Гелию было странно и, к стыду его, немного смешно, что дрожь заметно увеличивает тщедушное тельце несчастного существа – набивается в него, словно в бездушный мешок, и раздувает.
Как-то все же выстояв и уняв ее, котенок снова свернулся в комочек. Мурлыкнул… Мурлыканье сразу заглохло… Снова схватило, как в моторчике… опять, черт побрал, заглохло…
Гелий никогда ни за кого и ни за что не болел, впрочем добродушно и отзывчиво относясь к детям и к животным тварям.
Он не имел автомобиля исключительно из-за отсутствия всякого удивления перед романтическими моментами самораскрытия нашим разумом своих технических возможностей и способностей и откровенно злорадствовал, когда зимою у него под окнами частники часами мучились с заводкой промерзших стареньких моторов. Они изнемогали от раздражения, отчаяния и ненависти к отечественному знаку качества на равнодушных моторах и бесчувственных батареях со стартовой энергией.
Но тому, как котенок пытается подзавести в себе остывший движок, чтобы спокойней дремалось в пустыне мира, Гелий внимал с истинно болельщицкой страстью. Сердце у него чуть ли не барабанило в ребра, когда переживал он драматические перипетии этой яростной схватки в тельце котенка хамской дрожи и корректного мурлыканья.
Вот дрожь снова заглушила его. И снова упрямо запурхали, забухтели в котенке цилиндрики… И опять заглушила мурлыканье эта гадина, и в его тело впивающаяся своими присосками и трясущая, трясущая, трясущая… Но вот – опять схватило, схватило! Дрожь пыталась вставить какие-то палки в какие-то колесики, что-то в котенке похрипывало, сопело, срывалось, пощипывало, вроде сырого полешка в печке, почихивало, искрило, проворачивалось вхолостую… ды-ды-ды-мурлы-мурлы-пых-пых-пых-ды-ды-ды-мурлы-мурлы…

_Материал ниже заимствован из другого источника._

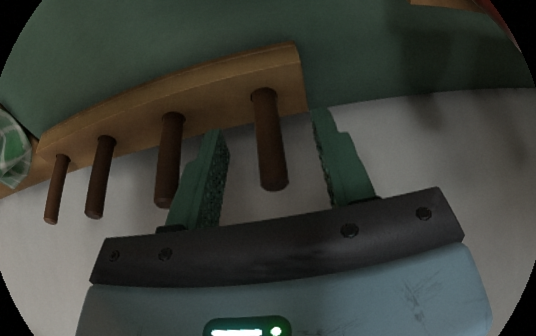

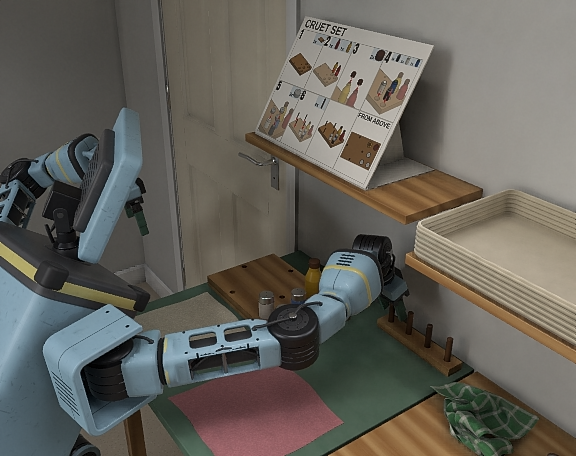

Котенок превозмог немного дрожь, замурлыкал, но смирения и корректности в этих, тишайших поначалу, звуках становилось все меньше и меньше. А вот однотактные, потом двухтактные, потом четырехтактные обороты мурлыкающего моторчика он продолжал наращивать и наращивать – пых-мурр-пых-мурр-пых-пых-мур-мур-мурррр, – не робея перед явно сникшей, несколько растерянной дрожью.
Наконец мурлыканье решительно восторжествовало во всех членах котенка, кроме кончиков ушей, четырех лапок и хвостика, куда дрожь отползла, отступив, и где она решила, судя по всему, окопаться и дрожать, не сдаваясь, до последней дрожинки.

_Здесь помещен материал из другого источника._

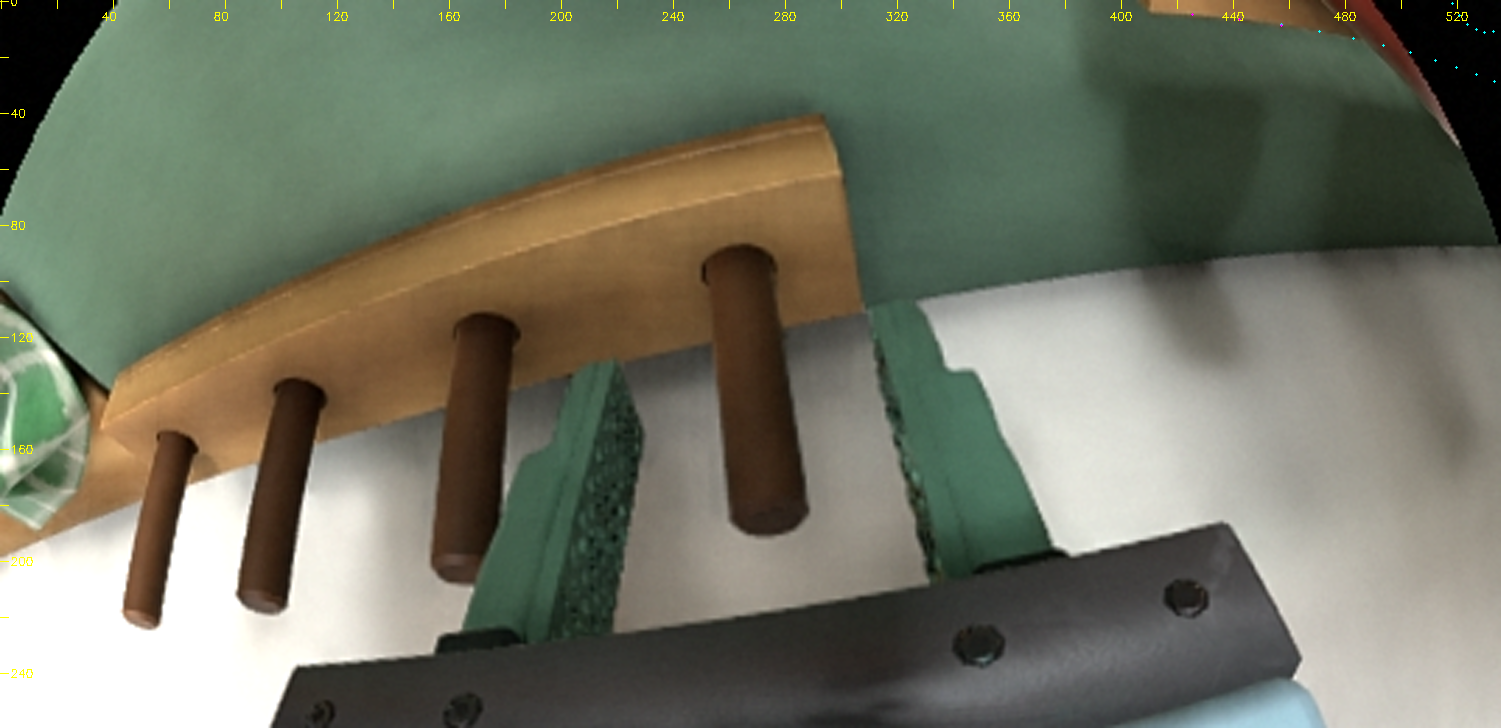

Но котенку все это было уже до лампы. Котенок забылся во сне и в дарованном ему судьбою отдохновении от жестокого детства.

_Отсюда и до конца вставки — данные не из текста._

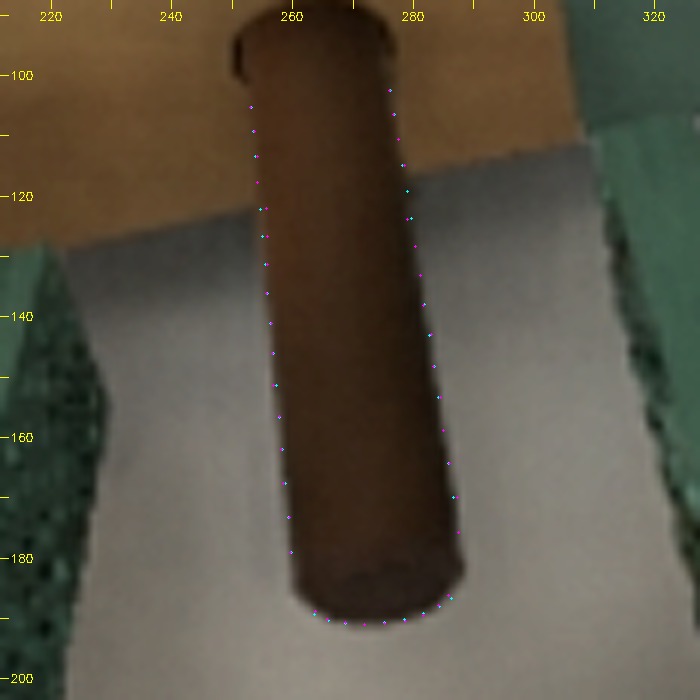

И Гелий вдруг понял, что он плачет. Никакие рыдания его не сотрясали. В горле не было спазм. Оба глаза слезились, скорей всего, от метельной темноты и ослепительного ветра, но глаз, подбитый и слипшийся, ужасно щипало солью безысходной слезы, словно в детстве прибавлявшей настроению момента вкус сладостно неразрешимой тоски и обиды.
Одно лишь только его сердце сжато было безмолвным, бессмысленным плачем, всегда опустошающим мозг, затрудняющим дыхание и сообщающим всему организму одинокого человека чувство неутолимой жалости к самому себе.
В тесноте сердечного пространства ютились теперь все до единой мысли Гелия. Они признательно молчали, как помалкивают в приютах судьбы беженцы или изгнанники, чтобы не надоедать, чтобы не раздергивать лишним словом, лишней просьбой или праздным замечанием и так достаточно обеспокоенных хозяев.
В вынужденном молчании мыслей была такая потрясенность собственной бездомностью, горечь некоторого успокоения под чужим кровом, невыносимо ясное понимание напрасности всех жизненных усилий и сует, но вместе с тем такое в них было чувство спасенности и избавленности от чего-то самого ужасного, что мысли Гелия плакали в его сердце, как плачут счастливые в своем несчастье погорельцы, поминая все обращенное случаем в прах и пепелище. И оно от этого сжималось, как сам он только что сжимался от бессилия и невозможности ничем, кроме как болением и разделением тепла, помочь другому маленькому существу унять жестокую дрожь и постылую тоску оставленности.